8 Healthy and Safe Snacks for Children with Allergies

For snacks to be healthy and safe for children with allergies, they must be substituted with allergen-free ingredients. Keep reading.
8 Healthy and Safe Snacks for Children with Allergies

Last update: 28 August, 2023

Providing a balanced and safe diet for children with allergies is critical to their well-being. Instead of letting food restrictions limit their options, it’s possible to prepare healthy and safe snacks for children with allergies that substitute allergenic ingredients or provide novel alternatives.

Given the high proportion of allergies in children, from You Are Mom, we want to ignite the gastronomic spark that many parents carry inside, to vary the snacks of our children and ensure their consumption without harm to their health.

Healthy snacks for children with allergies

According to the Centers for Disease Control and Prevention (CDC), the top 8 foods that cause the most severe allergic reactions in the United States are crustaceans, fish, eggs, milk, soy, peanuts, nuts, and wheat.

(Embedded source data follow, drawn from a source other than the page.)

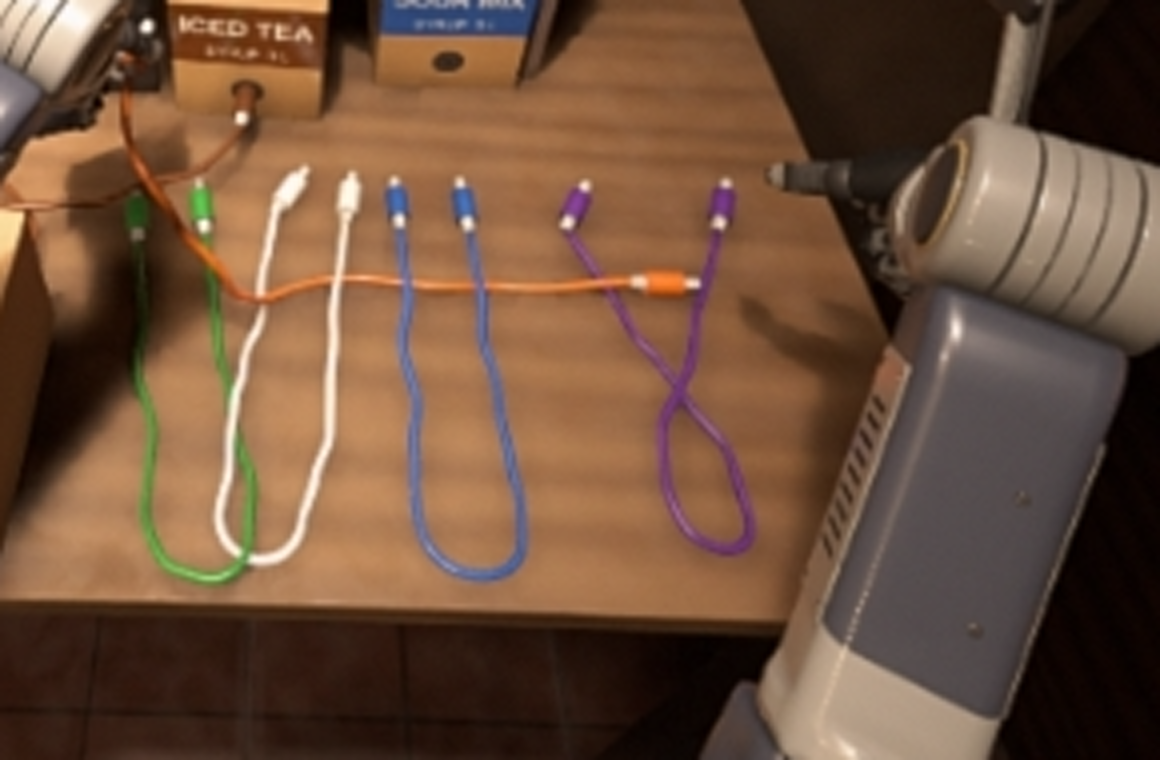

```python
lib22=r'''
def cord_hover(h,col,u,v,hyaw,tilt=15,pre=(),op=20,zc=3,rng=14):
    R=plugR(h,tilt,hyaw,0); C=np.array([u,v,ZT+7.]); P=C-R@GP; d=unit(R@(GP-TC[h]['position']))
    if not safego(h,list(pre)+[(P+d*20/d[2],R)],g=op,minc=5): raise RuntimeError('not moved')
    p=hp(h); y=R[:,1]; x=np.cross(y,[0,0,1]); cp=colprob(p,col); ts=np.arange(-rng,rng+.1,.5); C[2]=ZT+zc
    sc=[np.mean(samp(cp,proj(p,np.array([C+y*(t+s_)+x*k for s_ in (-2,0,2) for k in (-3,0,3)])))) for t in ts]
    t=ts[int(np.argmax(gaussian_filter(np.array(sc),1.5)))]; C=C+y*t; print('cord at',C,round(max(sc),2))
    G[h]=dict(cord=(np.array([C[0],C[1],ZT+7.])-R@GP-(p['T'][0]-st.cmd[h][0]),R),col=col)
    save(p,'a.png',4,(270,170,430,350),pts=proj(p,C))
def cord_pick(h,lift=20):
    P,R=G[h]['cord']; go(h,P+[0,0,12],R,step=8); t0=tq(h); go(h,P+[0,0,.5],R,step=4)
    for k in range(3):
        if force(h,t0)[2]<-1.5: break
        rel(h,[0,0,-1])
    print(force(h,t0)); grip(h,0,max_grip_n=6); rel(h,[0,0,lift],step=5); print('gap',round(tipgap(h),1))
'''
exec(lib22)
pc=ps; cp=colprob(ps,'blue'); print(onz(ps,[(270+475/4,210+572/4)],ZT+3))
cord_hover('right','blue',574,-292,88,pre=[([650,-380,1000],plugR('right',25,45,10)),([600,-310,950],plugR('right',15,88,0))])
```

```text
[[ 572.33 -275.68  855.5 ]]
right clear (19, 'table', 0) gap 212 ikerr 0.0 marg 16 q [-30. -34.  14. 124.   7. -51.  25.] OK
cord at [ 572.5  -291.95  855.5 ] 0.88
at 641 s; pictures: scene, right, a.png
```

These foods account for 4% of allergies worldwide.

So, to prepare healthy snacks, start by omitting or substituting these ingredients with those that are allergen-free. Also, make sure that the allergen isn’t hidden in the packaged ingredients. Read the product label carefully.

Let’s get started!

1. Carrot sticks and hummus (without tahini)

This delicious snack combines the crunchiness of fresh carrots with homemade hummus. Don’t add tahini, as this is sesame paste that can be an allergic ingredient for children.

Hummus is an important source of protein and fiber, in addition to vitamin A, thanks to the carrot, which has a positive effect on visual health and skin and strengthens the immune system.

Procedure:

To prepare it, wash the carrot and cut it into slices 2 centimeters thick, then cut in the form of sticks. For the hummus use cooked chickpeas, toasted chia seeds, garlic, lemon juice, water, salt, olive oil, paprika, or cumin.

Add all of the hummus ingredients to a food processor and blend everything until you have a smooth mixture. You can add a little more olive oil and salt to taste.

2. Gluten-free oatmeal cookies

There are many recipes for gluten-free oatmeal cookies. But one of our favorites includes bananas, chocolate chips, cornstarch, oil, baking soda, cinnamon powder, and flaked oats. The banana replaces the sugar.

A good ratio is that for every 2 cups of oatmeal, you use 1/3 cup of oil, 3/4 cup of starch, and 1 large banana.

Procedure:

Peel the ripe banana and slice it. Put it in a food processor and add the cornstarch, cinnamon, oil, baking soda, and oat flakes.

Process until it becomes a homogeneous paste and then add the chocolate chips and mix slowly with a spatula. Form large balls and place them on a tray with waxed paper. Flatten with the palm of your hand and bake for 10 minutes. Your children with allergies can enjoy these cookies any time of day!

3. Chocolate cake (without milk and without flour)

This cake can be prepared like a chocolate cake, only that the cow’s milk is replaced by calcium-fortified almond milk and the wheat flour by almond flour.

The latter doesn’t contain as much protein as cow’s milk, but it does contain enough calcium for the good bone health of growing children. This is reported in an article published by the IFAS Extension of the University of Florida.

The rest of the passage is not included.